GRAND RAPIDS, Mich. — Capitalizing on the frenzied excitement known as “Potter mania,” supermarkets worked merchandising magic as the final Harry Potter book went on sale July 21.
Retailers including Meijer, Publix, Stop & Shop, Wegmans, Kroger and Wal-Mart made sure the 12:01 a.m. release time of “Harry Potter and the Deathly Hallows” was an event worthy of their customers' loyalty. For many, the book was drastically marked down, but other regularly priced products were promoted.
All of Meijer's 176 stores threw a book release party including costumes, food and prizes, as well as an additional $7 off the retailer's already discounted $19.99 price for the book if purchased with $30 of other merchandise from the store. “This was a great price, with a great opportunity to use our one-stop-shop offering,” Meijer spokeswoman Stacie Behler told SN.
The outcome was positive. “Sales were strong, and there was more excitement this year than [with the previous Harry Potter book], creating a great opportunity to provide a low price and fun experience,” she said. Meijer ordered more of the seventh and final book than it did of book six, she added, knowing the demand would be greater.
“The retailers who implemented parties used the same concepts that are put into place with Seasonal Best Practices,” said Bill Bishop, president of the Willard Bishop consultancy in Barrington, Ill., referring to the comprehensive report put out last year by the Global Market Development Center, Colorado Springs.
“Whether it be for a holiday like Halloween, or this book, general merchandise shoppers are looking for events and topical products. Throwing these types of parties provides a reason for people to come to the store,” he said.
For Meijer and its 24-hour stores, this allowed the retailer to “delight customers with timed product launches, and wrap convenience into the mix,” Behler said.
The retailer used radio and newspaper ads, in-store signage, and “Harry Potter Poll” questions on its website to promote the event.
Stop & Shop Supermarket Co., Quincy Mass., hosted soirees in select locations throughout Massachusetts, Connecticut and New York, spokesman Rob Keane told SN. Besides offering the book at a discount price of $24.99 (the suggested retail price is $34.99) the stores conjured costume contests, refreshments and games.
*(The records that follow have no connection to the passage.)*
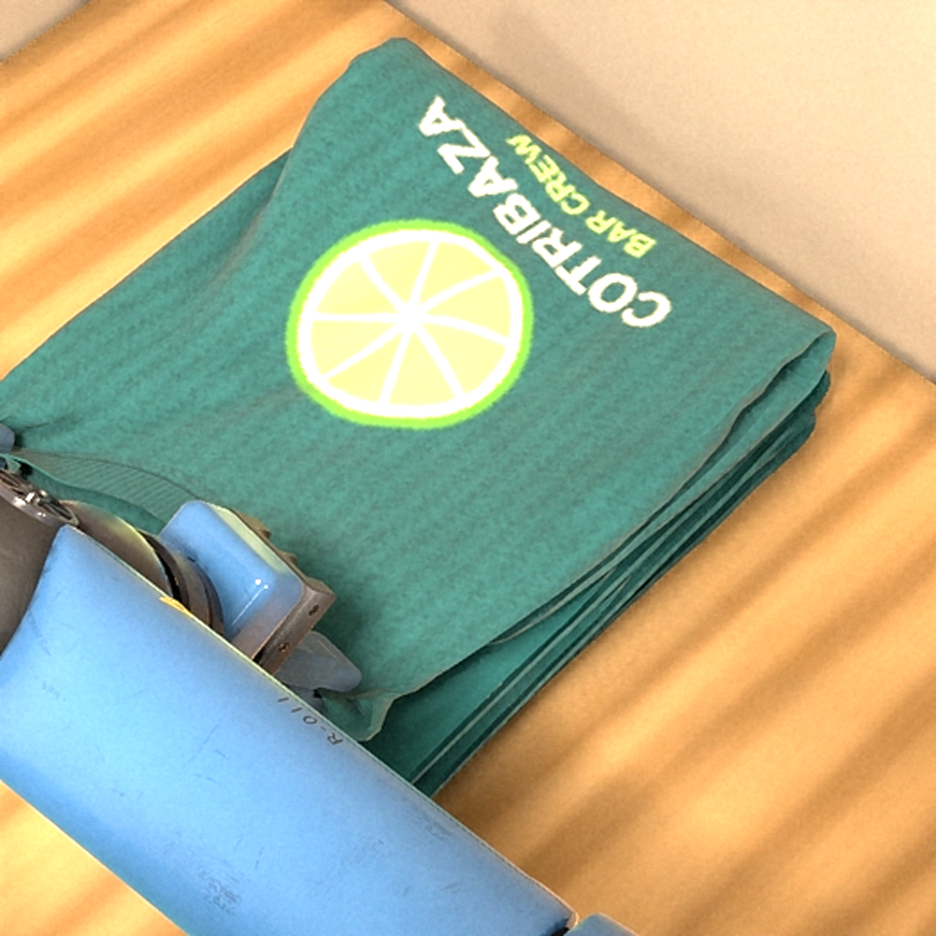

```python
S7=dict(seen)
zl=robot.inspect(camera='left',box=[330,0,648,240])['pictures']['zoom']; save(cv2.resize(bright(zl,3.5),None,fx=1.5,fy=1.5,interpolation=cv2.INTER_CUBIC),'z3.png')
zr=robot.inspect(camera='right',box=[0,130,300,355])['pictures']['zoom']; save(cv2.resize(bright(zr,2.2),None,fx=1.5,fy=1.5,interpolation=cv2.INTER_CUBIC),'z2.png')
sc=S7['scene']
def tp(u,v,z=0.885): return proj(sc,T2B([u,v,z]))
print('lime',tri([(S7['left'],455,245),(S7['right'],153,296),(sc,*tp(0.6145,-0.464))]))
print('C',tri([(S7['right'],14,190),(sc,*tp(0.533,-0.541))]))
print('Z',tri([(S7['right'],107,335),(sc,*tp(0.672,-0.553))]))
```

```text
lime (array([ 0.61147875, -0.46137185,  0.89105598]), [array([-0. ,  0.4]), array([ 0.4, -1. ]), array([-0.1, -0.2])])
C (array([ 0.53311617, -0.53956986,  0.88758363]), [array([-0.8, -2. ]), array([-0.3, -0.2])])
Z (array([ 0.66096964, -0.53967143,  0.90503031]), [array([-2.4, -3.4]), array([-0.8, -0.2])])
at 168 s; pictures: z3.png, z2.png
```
Publix Super Markets, Lakeland, Fla., also held celebrations at select locations in Georgia and South Carolina. “Our customers enjoyed themselves. Even inclement weather didn't keep them away at some stores,” said Maria Brous, spokeswoman for Publix.
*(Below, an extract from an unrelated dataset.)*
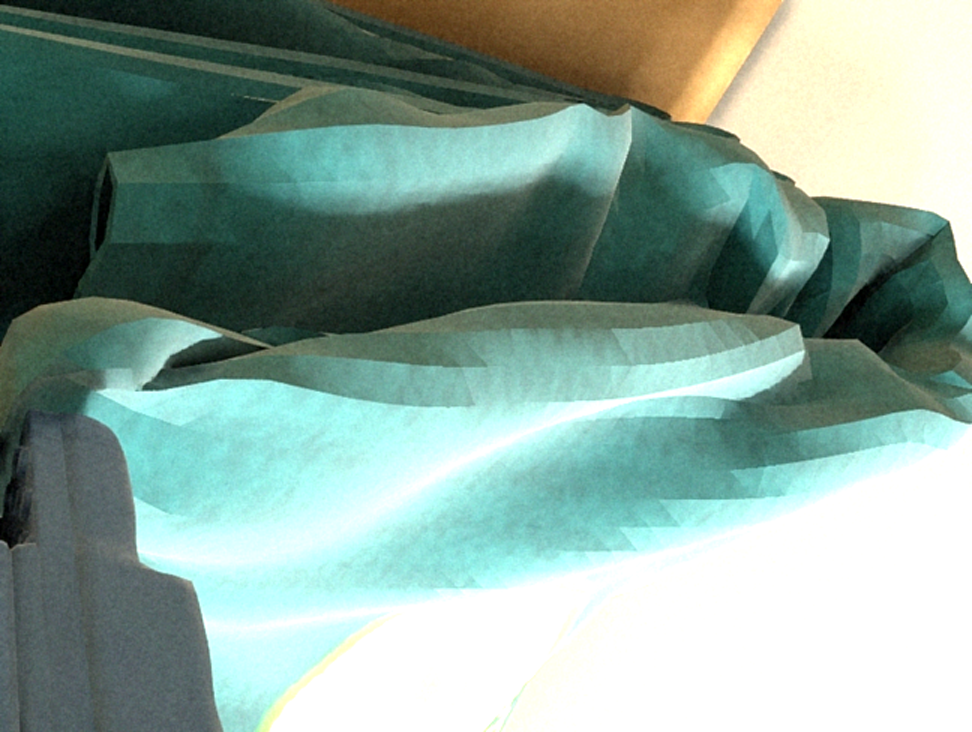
At one South Carolina Publix, associates dressed as the story's villains, Death Eaters, guarding a case of the books until midnight while the store's sunblock endcap was converted to a potion rack for make-believe potions classes. Visitors enjoyed Harry Potter-themed cupcakes from the bakery, as well as actors portraying various characters throughout the store.
Wal-Mart Stores, Bentonville, Ark., threw parties in all of its 24-hour stores nationwide. The chain began the excitement in June when it announced a pledge, to be signed by associates, promising not to discuss the book's ending inside the store.
At one supercenter in Elyria, Ohio, where the crowd was mostly adults and older kids, 500-600 copies were sold to the Potter crowd in less than an hour, employees told SN.
Scholastic, the U.S. publisher of the series — which turned the street outside its New York headquarters into a fair called “Harry Potter Place” — reported a publishing record of 8.3 million copies sold in the first 24 hours the book was on sale. “The excitement, anticipation and just plain hysteria that came over the country was a bit like the Beatles' first visit to the U.S.,” said Lisa Holton, president, Scholastic Trade and Book Fairs.
“It certainly is a very interesting counterpoint to the routine of grocery shopping,” Bishop said. “This will be a model for stores to look at in the future. We won't have another Harry Potter book, but we can throw these kinds of celebrations again.”